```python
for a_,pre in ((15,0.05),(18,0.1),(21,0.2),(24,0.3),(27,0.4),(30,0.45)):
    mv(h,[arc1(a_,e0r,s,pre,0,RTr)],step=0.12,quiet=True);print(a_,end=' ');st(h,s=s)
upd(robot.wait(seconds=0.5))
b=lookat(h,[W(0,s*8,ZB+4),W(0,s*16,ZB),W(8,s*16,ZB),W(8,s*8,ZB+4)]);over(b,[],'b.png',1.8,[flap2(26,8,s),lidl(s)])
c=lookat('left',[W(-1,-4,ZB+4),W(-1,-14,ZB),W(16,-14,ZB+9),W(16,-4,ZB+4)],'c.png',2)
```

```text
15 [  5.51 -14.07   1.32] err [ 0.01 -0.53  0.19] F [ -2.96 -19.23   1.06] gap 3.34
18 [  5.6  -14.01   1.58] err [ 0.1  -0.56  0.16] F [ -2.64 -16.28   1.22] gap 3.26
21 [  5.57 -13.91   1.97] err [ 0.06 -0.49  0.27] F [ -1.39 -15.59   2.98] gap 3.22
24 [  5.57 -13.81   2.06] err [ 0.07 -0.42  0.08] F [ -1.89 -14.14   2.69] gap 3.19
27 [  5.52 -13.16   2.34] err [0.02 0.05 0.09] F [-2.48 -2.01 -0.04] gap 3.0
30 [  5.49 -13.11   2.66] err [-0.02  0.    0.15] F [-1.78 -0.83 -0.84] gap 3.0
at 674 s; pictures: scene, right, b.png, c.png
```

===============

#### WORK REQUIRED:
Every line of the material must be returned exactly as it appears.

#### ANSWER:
```python
for a_,pre in ((15,0.05),(18,0.1),(21,0.2),(24,0.3),(27,0.4),(30,0.45)):
    mv(h,[arc1(a_,e0r,s,pre,0,RTr)],step=0.12,quiet=True);print(a_,end=' ');st(h,s=s)
upd(robot.wait(seconds=0.5))
b=lookat(h,[W(0,s*8,ZB+4),W(0,s*16,ZB),W(8,s*16,ZB),W(8,s*8,ZB+4)]);over(b,[],'b.png',1.8,[flap2(26,8,s),lidl(s)])
c=lookat('left',[W(-1,-4,ZB+4),W(-1,-14,ZB),W(16,-14,ZB+9),W(16,-4,ZB+4)],'c.png',2)
```

```text
15 [  5.51 -14.07   1.32] err [ 0.01 -0.53  0.19] F [ -2.96 -19.23   1.06] gap 3.34
18 [  5.6  -14.01   1.58] err [ 0.1  -0.56  0.16] F [ -2.64 -16.28   1.22] gap 3.26
21 [  5.57 -13.91   1.97] err [ 0.06 -0.49  0.27] F [ -1.39 -15.59   2.98] gap 3.22
24 [  5.57 -13.81   2.06] err [ 0.07 -0.42  0.08] F [ -1.89 -14.14   2.69] gap 3.19
27 [  5.52 -13.16   2.34] err [0.02 0.05 0.09] F [-2.48 -2.01 -0.04] gap 3.0
30 [  5.49 -13.11   2.66] err [-0.02  0.    0.15] F [-1.78 -0.83 -0.84] gap 3.0
at 674 s; pictures: scene, right, b.png, c.png
```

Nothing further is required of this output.